Kandydatka w okręgu nr 3
Maria Ejchart-Dubois podczas prezentacji na Uniwersytecie Warmińsko-Mazurskim opowiadała o idei otwartego rządu pokazując przykłady z całego świata.
"Dane, które zbiera i posiada rząd w większości nie powinny być tajne. Mamy prawo do informacji publicznej, ale nie powinna ona być dostępna na żądanie lecz online na stronach rządowych. Powinniśmy wiedzieć na co rząd wydaje nasze pieniądze, kogo i za ile zatrudnia oraz jakie działania podejmuje w naszym imieniu." - podkreślała prawniczka zajmująca się prawami człowieka. Jej zdaniem rządy nie powinny wspierać korporacji uzależniających funkcjonowanie instytucji od swojego oprogramowania, ale korzystać z rozwiązań open source.
Były dyrektor Instytutu Adama Mickiewicza a obecnie dyrektor generalny Szkoły Wyższej Psychologii Społecznej i kandydat OE w okręgu nr 5
Paweł Potoroczyn przy okazji wirtualnej konferencji o otwartych zasobach, prawie autorskim, szkole otwartej na różnorodność i inspiracje z nauki i biznesu mówił o otwartej edukacji.
"Chcemy wspierać i promować tworzenie otwartych zasobów edukacyjnych oraz związane z nimi dobre praktyki i narzędzia. Edukacja oparta o otwarte zasoby wyrównuje szanse w uczeniu się przez całe życie, demokratyzuje wiedzę, ułatwia jej upowszechnianie i rozwijanie; buduje społeczeństwo obywatelskie i kapitał społeczny, a równocześnie ułatwia korzystanie z różnorodnych zasobów – finansowych, technicznych, ludzkich." - podkreślał.
Profesor Uniwersytetu Mikołaja Kopernika w Torunia i kandydatka Otwartej Europy w okręgu nr 2
Katarzyna Witkowska-Chrzczonowicz zaprezentowała na spotkaniu ze studentami koncepcję reformy europejskiego prawa autorskiego.
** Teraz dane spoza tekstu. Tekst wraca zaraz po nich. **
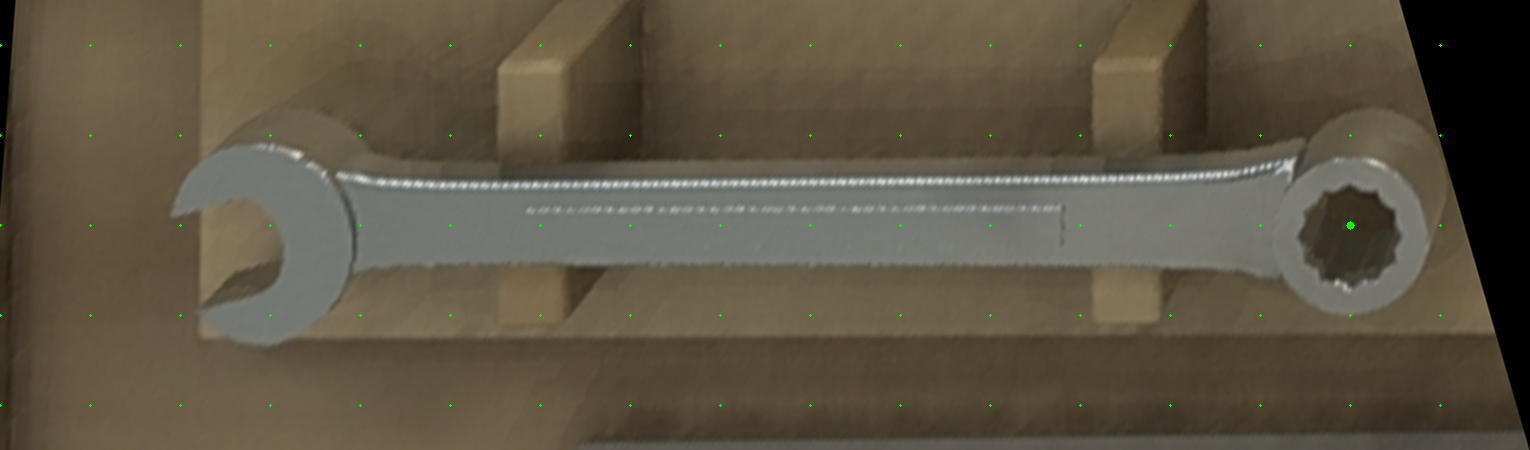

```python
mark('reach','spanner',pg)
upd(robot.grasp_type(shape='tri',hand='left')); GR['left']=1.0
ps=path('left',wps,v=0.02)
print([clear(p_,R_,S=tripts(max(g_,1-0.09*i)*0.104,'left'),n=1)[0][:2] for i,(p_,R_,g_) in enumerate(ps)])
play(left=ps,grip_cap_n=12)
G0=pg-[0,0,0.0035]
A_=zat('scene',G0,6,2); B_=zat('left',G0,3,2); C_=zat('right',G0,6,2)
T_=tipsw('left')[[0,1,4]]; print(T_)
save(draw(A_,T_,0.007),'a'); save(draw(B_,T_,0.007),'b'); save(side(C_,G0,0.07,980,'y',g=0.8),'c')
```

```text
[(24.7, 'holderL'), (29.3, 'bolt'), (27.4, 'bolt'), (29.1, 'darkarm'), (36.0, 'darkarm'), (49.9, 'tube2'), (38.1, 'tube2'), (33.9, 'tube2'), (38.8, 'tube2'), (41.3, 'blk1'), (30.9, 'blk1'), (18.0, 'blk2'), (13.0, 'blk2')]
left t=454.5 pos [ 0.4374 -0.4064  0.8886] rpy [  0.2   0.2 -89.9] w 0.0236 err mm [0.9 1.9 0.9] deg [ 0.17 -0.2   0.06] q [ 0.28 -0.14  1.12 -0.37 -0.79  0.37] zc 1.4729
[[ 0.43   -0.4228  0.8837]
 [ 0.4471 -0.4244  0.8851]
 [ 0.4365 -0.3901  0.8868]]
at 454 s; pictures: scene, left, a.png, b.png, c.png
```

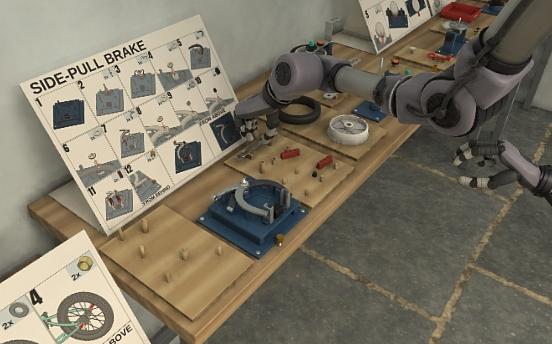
"Każdy twórca dzieła powinien mieć moralne prawo do utworu. Oznacza to, że nikt nie ma prawa podawać się za zespół Coldplay czy twierdzić, że napisał utwory Eminema, jeśli to nieprawda." - mówiła profesor prawa europejskiego -
"Należy skrócić też okres obowiązywania autorskich praw majątkowych. Obecnie trwają one przez cały czas życia twórcy i siedemdziesiąt lat po jego śmierci. Naszym zdaniem powinno się obniżyć ten okres do 20-30 lat." Jak zauważała kandydatka OE podstawą reformy powinna być umowa społeczna, zakładająca sprawiedliwe uwzględnienie interesów wszystkich stron, a przede wszystkim twórców i użytkowników.
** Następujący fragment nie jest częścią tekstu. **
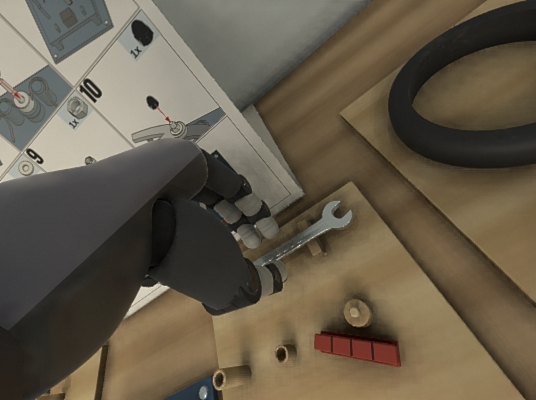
Na nietypowy performance zdecydowała się kandydatka OE w okręgu nr 11. Projektantka mody, działaczka społeczna i businesswoman
Ilona Kanclerz zorganizowała pokaz mody europejskiej, której motywem przewodnim były elementy programu Otwartej Europy. Mieliśmy więc open sourcowe sukienki, garnitur czterech unijnych swobód czy żakiet demokracji bezpośredniej.
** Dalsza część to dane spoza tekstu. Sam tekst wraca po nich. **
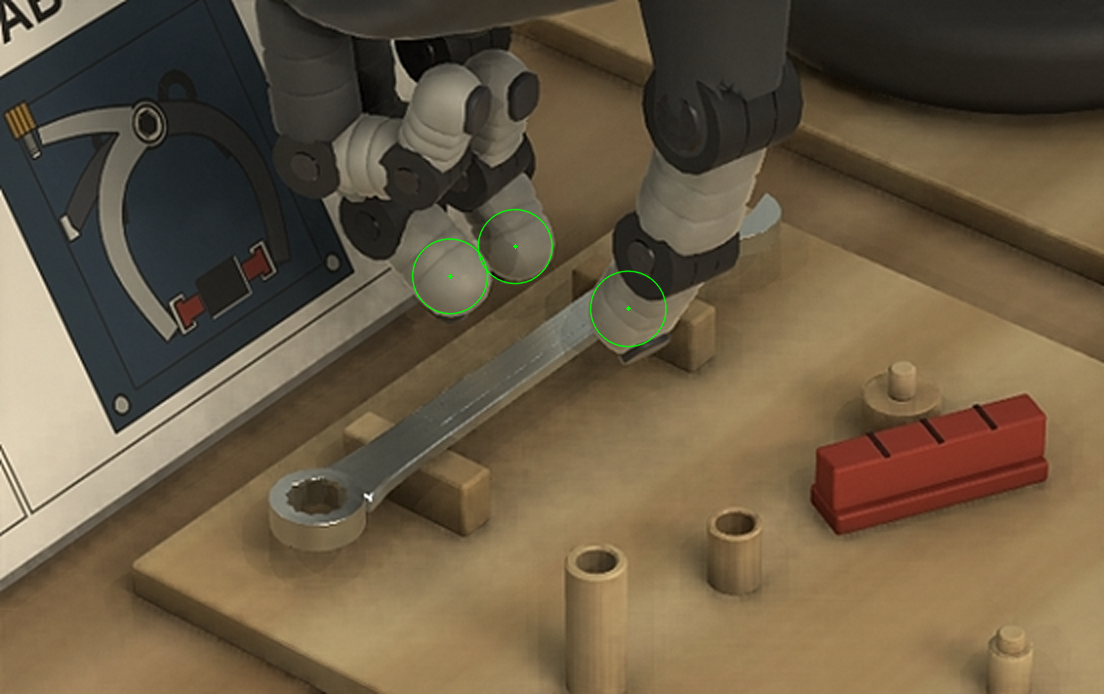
"Chcę w ten sposób w ciekawy sposób pokazać elementy programu wyborczego na które wielu ludzi nie zwraca uwagi bo przekaz partii jest nudny i niezrozumiały. Poprzez taką artystyczną formę przybliżamy Polakom ważne propozycje związane z przyszłością Unii Europejskiej" - zaznaczała Ilona Kanclerz. Cały pokaz odbył się pod hasłem "Moda na Unię Europejską".